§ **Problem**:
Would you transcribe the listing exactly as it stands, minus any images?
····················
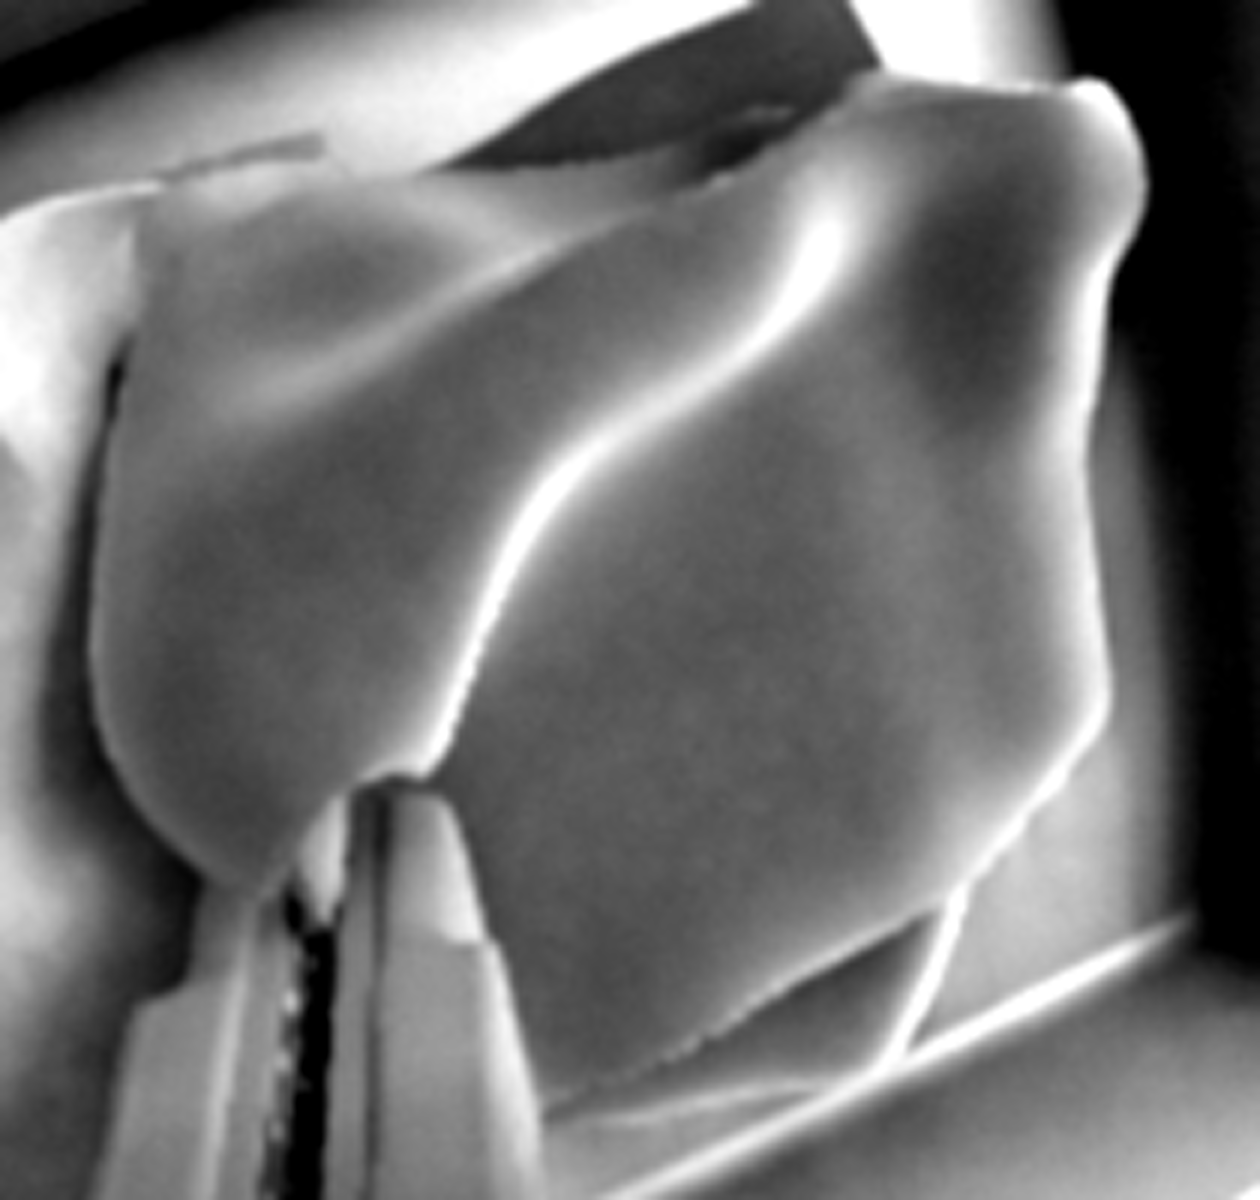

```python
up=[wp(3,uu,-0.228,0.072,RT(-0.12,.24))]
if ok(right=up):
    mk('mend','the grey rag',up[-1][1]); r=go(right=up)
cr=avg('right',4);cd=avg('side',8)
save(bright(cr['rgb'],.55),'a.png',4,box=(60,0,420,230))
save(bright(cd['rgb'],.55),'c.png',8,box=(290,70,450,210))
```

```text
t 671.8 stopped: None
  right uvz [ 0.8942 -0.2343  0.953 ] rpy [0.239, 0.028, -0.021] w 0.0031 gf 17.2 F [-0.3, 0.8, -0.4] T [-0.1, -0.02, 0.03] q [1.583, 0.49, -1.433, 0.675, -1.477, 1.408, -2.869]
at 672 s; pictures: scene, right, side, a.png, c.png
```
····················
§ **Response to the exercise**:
```python
up=[wp(3,uu,-0.228,0.072,RT(-0.12,.24))]
if ok(right=up):
    mk('mend','the grey rag',up[-1][1]); r=go(right=up)
cr=avg('right',4);cd=avg('side',8)
save(bright(cr['rgb'],.55),'a.png',4,box=(60,0,420,230))
save(bright(cd['rgb'],.55),'c.png',8,box=(290,70,450,210))
```

```text
t 671.8 stopped: None
  right uvz [ 0.8942 -0.2343  0.953 ] rpy [0.239, 0.028, -0.021] w 0.0031 gf 17.2 F [-0.3, 0.8, -0.4] T [-0.1, -0.02, 0.03] q [1.583, 0.49, -1.433, 0.675, -1.477, 1.408, -2.869]
at 672 s; pictures: scene, right, side, a.png, c.png
```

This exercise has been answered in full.